Now, we’re ready to set up the code to correct and continue from certain errors.  This isn’t going to be the final form of this example, I’m putting in unnecessary extra code in hopes that it aids in clarity.  I’ll make some final changes to streamline it a bit in a later post.
 

;; Some examples of using conditions in Lisp code.
;;
(declaim (optimize (debug 3) (safety 3)))

(define-condition not-readable-number (error)
  ((object-seen         :initarg :object-seen
                        :initform nil
                        :reader get-object-seen)
   (was-corrected       :initform nil
                        :accessor get-was-corrected)
   (corrected-value     :initform nil
                        :accessor get-corrected-value))
  (:documentation "The condition that will be used to communicate
exceptions when trying to read numbers.")
  (:report (lambda (c s)
             (format s "The value \"~A\" could not be interpreted as a number."
                     (get-object-seen c)))))

(defun condition-demo (pathname &key fix-bad-numbers)
  (format t "Starting to analyse file ~A~%" pathname)
  (handler-case
      (with-open-file (s pathname :direction :input)
        (if fix-bad-numbers
            (handler-bind ((not-readable-number 
                            #'fix-number-technique-1)) 
              (analyse-stream s))
            (analyse-stream s)))

    (file-error (c)
      (format t "A file error was encountered while trying to analyse ~A.~%The error returned was:~%~A~%" pathname c))
    (end-of-file ()
      (format t "Successfully reached the end of the file.~%"))
    (condition (c)
      (format t "A non-file error was encountered while trying to analyse ~A.~%The error returned was:~%~A~%" pathname c))))

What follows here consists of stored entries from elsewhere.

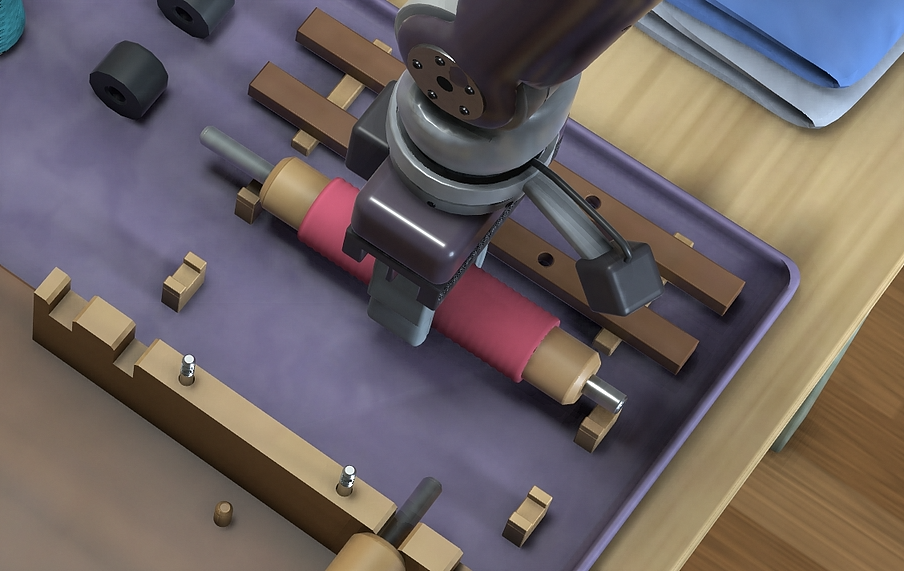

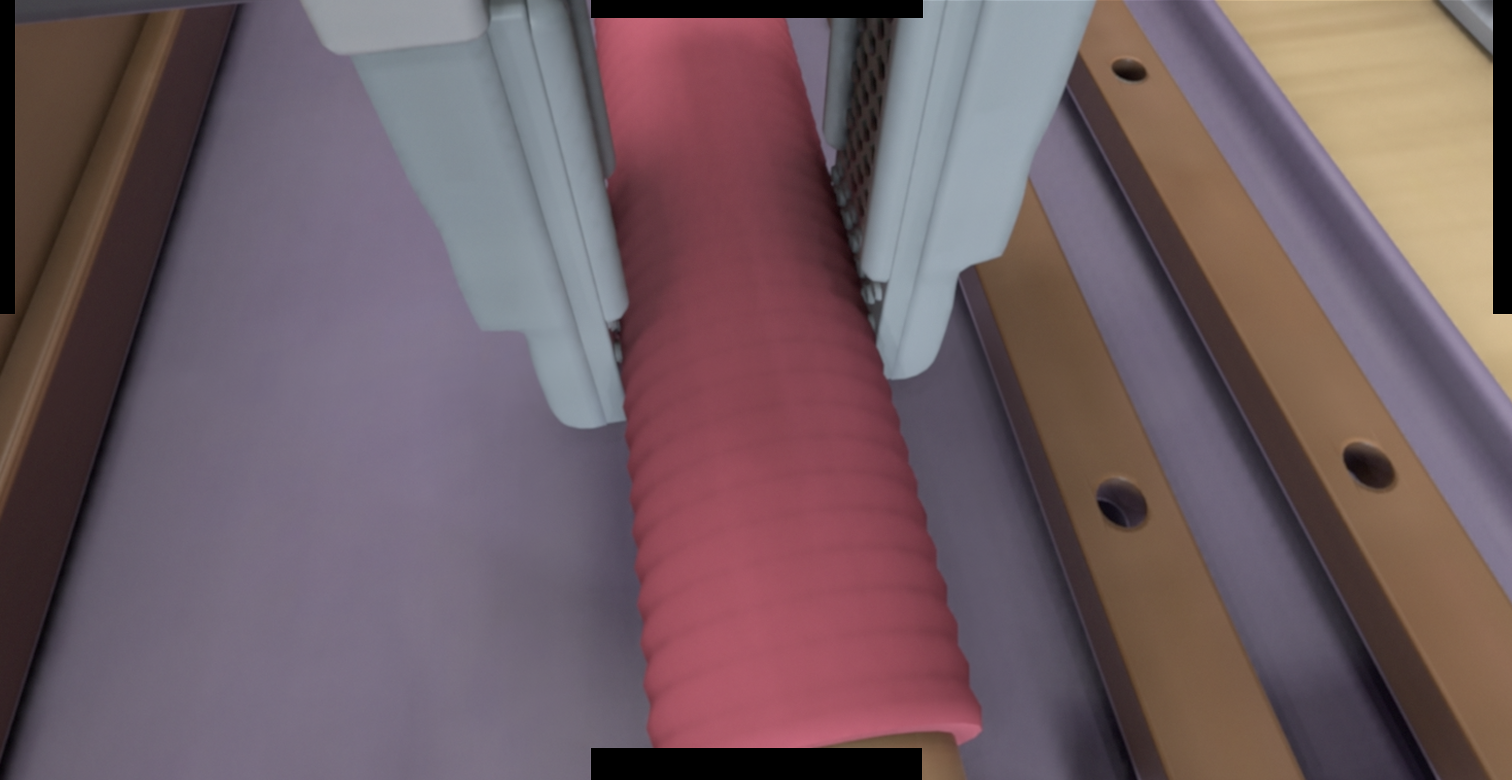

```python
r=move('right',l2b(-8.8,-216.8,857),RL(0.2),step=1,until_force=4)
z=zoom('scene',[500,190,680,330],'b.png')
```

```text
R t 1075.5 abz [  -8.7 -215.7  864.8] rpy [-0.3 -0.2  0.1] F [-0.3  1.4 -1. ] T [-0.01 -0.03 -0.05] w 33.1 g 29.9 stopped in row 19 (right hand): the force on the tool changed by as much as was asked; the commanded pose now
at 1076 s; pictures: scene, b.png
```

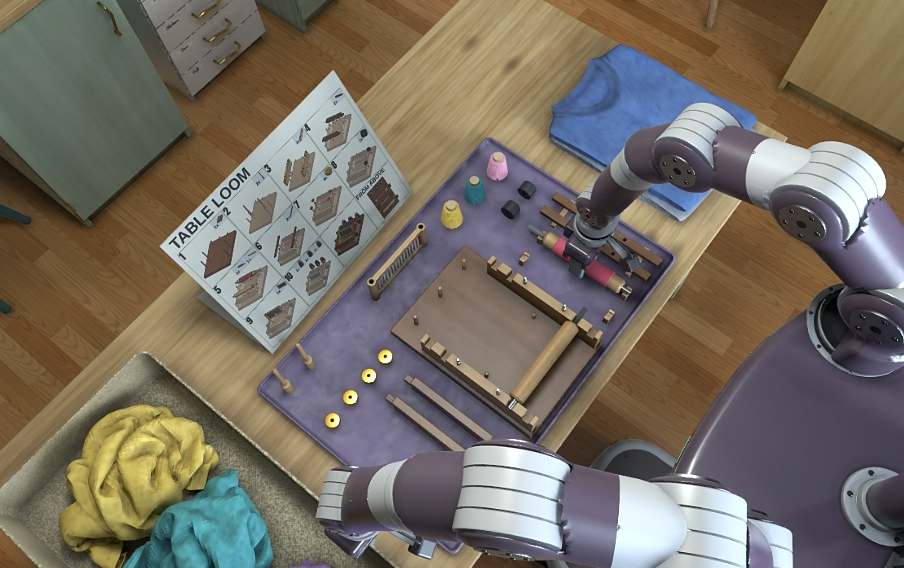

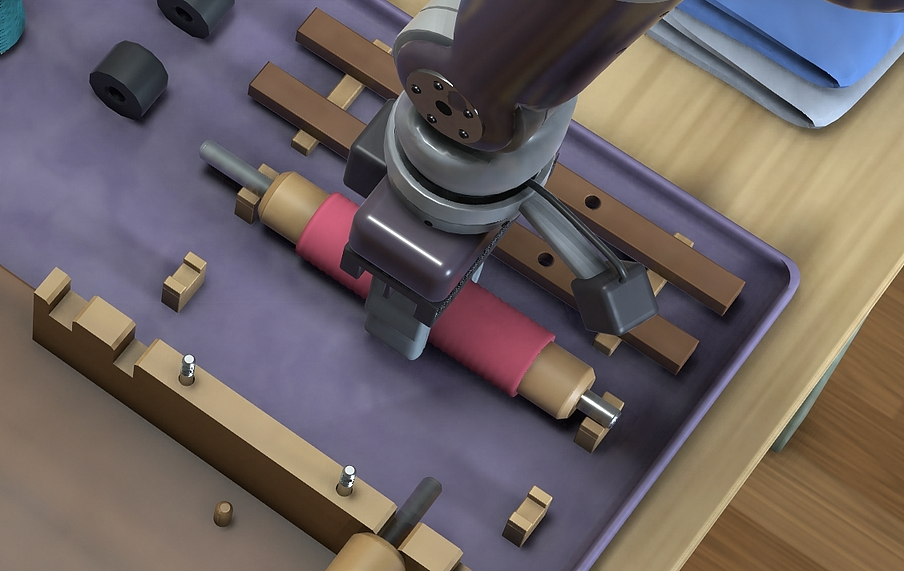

;; Goes through the stream, dividing entries one by the next
(defun analyse-stream (stream)
  (do ()
      (nil)
    (let ((num1 (get-next-number stream))
          (num2 (get-next-number stream)))

        (unless (numberp num1)
          (let ((msg (make-condition 'not-readable-number 
                                     :object-seen num1)))
            (with-simple-restart (number-was-fixed "")
              (signal msg))
            (unless (get-was-corrected msg)
              (error msg))
            (setf num1 (get-corrected-value msg))))

        (unless (numberp num2)
          (let ((msg (make-condition 'not-readable-number 
                                     :object-seen num2)))
            (with-simple-restart (number-was-fixed "")
              (signal msg))
            (unless (get-was-corrected msg)
              (error msg))
            (setf num2 (get-corrected-value msg))))

      (format t 
              "The ratio of ~A to ~A is ~A~%" 
              num1 num2 (/ num1 num2)))))

;; Returns the next object in the stream
(defun get-next-number (stream)
  (read stream))

(defparameter *recognized-words*
  '(("zero" . 0)
    ("one" . 1)
    ("two" . 2)
    ("three" . 3)
    ("four" . 4)
    ("five" . 5)
    ("six" . 6)
    ("seven" . 7)
    ("eight" . 8)
    ("nine" . 9)
    ("ten" . 10)
    ("eleven" . 11)
    ("twelve" . 12)
    ("thirteen" . 13)))

;; Try to take a string or symbol representation and convert it to a
;; number
(defun fix-number-technique-1 (c)
  (let ((bad-object (get-object-seen c))
        string-rep)
    (when (symbolp bad-object)
      (setf string-rep (symbol-name bad-object)))
    (when (stringp bad-object)
      (setf string-rep (copy-seq bad-object)))

    (when string-rep
      ;; Maybe it's just a number in double-quotes.  Let's ask if we
      ;; can read a number from that.
      (let ((candidate (read-from-string string-rep nil nil)))
        (when (numberp candidate)
          (setf (get-was-corrected c) t)
          (setf (get-corrected-value c) candidate)
          (invoke-restart 'number-was-fixed)
          (return-from fix-number-technique-1)))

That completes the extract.